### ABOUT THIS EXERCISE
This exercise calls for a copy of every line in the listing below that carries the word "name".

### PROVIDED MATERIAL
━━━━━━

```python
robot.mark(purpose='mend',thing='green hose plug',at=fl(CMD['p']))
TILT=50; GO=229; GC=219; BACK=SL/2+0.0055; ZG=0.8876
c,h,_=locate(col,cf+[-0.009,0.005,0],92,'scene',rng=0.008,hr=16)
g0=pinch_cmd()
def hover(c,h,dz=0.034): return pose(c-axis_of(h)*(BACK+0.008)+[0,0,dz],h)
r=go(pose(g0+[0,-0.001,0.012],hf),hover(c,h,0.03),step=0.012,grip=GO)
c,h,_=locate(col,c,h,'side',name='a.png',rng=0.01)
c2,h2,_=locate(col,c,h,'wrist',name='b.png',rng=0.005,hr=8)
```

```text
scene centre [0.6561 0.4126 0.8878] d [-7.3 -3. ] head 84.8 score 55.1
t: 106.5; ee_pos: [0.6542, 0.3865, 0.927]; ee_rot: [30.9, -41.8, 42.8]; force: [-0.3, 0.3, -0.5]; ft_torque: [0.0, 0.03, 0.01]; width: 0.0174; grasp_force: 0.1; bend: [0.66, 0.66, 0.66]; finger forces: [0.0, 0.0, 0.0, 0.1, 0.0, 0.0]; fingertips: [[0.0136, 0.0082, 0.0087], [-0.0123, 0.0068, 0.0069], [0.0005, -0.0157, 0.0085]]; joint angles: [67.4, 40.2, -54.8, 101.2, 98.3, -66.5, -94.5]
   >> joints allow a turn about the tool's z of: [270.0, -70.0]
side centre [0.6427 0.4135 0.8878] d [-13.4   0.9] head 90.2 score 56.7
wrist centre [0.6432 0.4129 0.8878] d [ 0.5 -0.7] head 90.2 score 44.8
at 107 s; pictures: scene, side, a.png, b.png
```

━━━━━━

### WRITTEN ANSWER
c,h,_=locate(col,c,h,'side',name='a.png',rng=0.01)
c2,h2,_=locate(col,c,h,'wrist',name='b.png',rng=0.005,hr=8)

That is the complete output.